Introduction to set6

2021-10-18

set6 is an object-oriented interface for constructing and manipulating mathematical sets using R6. set6 allows a variety of mathematical sets, including Sets, Tuple, Intervals and Fuzzy variants; there are also Conditional sets for creating sets out of complex logical instructions. A full set of tutorials can be found here. In this introductory vignette we briefly demonstrate how to construct a set, access its properties and traits, and some basic algebra of sets.

Before we get started note that by default set6 uses unicode for printing representations of sets. Whilst this is preferred for neater printing, some machines, operating systems, or R versions may not behave as expected when printing unicode and therefore we allow the option to turn this off.

useUnicode(FALSE)

This vignette does use the unicode representations.

Constructing a Set

Classes in set6 can be split into two groups: set objects, and wrappers. When we refer to sets (lower-case ‘s’) we refer to objects inheriting from the base class Set. All sets in set6 inherit from Set, meaning that, at a very minimum, they share the same methods and fields as Set.

The simplest set of all is the empty set, we can see how even this has methods for printing and summarising, as well as a list of properties and traits.

empty = Set$new()
empty
#> ∅
summary(empty)
#> Set
#>  ∅
#> Traits:
#>  Crisp 
#> Properties:
#>  Empty
#>  Cardinality = 0  -  countably finite 
#>  Closed
empty$properties
#> $empty
#> [1] TRUE
#> 
#> $singleton
#> [1] FALSE
#> 
#> $cardinality
#> [1] 0
#> 
#> $countability
#> [1] "countably finite"
#> 
#> $closure
#> [1] "closed"
empty$traits
#> $crisp
#> [1] TRUE

Sets can contain any object in R that has a valid as.character dispatch method that ensures uniqueness in objects. This is a requirement as internally string representations are used to compare sets.

Set$new(1,2,3)
#> {1, 2, 3}
Set$new(letters[1:5])
#> {a, b,...,d, e}
Set$new(1, 2i, "a", Set$new(1))
#> {0+2i, 1, a, {1}}

The different kind of sets

Each set class has its own unique mathematical properties, we will not cover these extensively here but summarise each with a short example.

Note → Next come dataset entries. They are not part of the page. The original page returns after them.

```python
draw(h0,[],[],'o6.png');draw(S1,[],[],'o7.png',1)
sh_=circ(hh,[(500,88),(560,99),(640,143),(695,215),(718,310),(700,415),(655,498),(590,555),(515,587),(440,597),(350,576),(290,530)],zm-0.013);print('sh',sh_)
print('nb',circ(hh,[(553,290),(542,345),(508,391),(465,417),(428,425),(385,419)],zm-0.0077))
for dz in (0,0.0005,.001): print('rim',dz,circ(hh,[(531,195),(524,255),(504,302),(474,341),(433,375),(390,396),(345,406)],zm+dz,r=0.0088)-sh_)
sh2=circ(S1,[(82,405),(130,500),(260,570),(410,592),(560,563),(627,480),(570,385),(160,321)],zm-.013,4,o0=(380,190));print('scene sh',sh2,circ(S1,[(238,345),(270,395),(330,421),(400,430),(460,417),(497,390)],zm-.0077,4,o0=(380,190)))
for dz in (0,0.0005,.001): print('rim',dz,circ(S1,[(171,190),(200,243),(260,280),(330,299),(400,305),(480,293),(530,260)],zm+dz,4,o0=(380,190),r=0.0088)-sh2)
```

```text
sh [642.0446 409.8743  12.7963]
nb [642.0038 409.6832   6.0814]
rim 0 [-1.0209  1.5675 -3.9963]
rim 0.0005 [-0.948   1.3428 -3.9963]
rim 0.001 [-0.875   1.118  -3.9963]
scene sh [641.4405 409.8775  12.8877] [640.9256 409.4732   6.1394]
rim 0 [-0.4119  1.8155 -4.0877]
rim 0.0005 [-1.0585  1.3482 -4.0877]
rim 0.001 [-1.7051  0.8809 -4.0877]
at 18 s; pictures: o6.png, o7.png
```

# A Set cannot have duplicated elements, and ordering does not matter
Set$new(1,2,2,3) == Set$new(3,2,1)
#> [1] TRUE

# A Tuple can have duplicated elements, and ordering does matter
Tuple$new(1,2,2,3) != Tuple$new(1,2,3)
#> [1] TRUE
Tuple$new(1,3) != Tuple$new(3,1)
#> [1] TRUE

# An interval can be an interval of integers or numerics, but must be continuous
Interval$new(1, 10, class = "integer")
#> {1,...,10}
Interval$new(1, 10) # numeric is default
#> [1,10]
# `type` is used to specify the interval upper and lower closure
Interval$new(1, 10, type = "()") 
#> (1,10)

# SpecialSets are useful for common 'special' mathematical sets
# Use listSpecialSets() to see which are available.
Reals$new()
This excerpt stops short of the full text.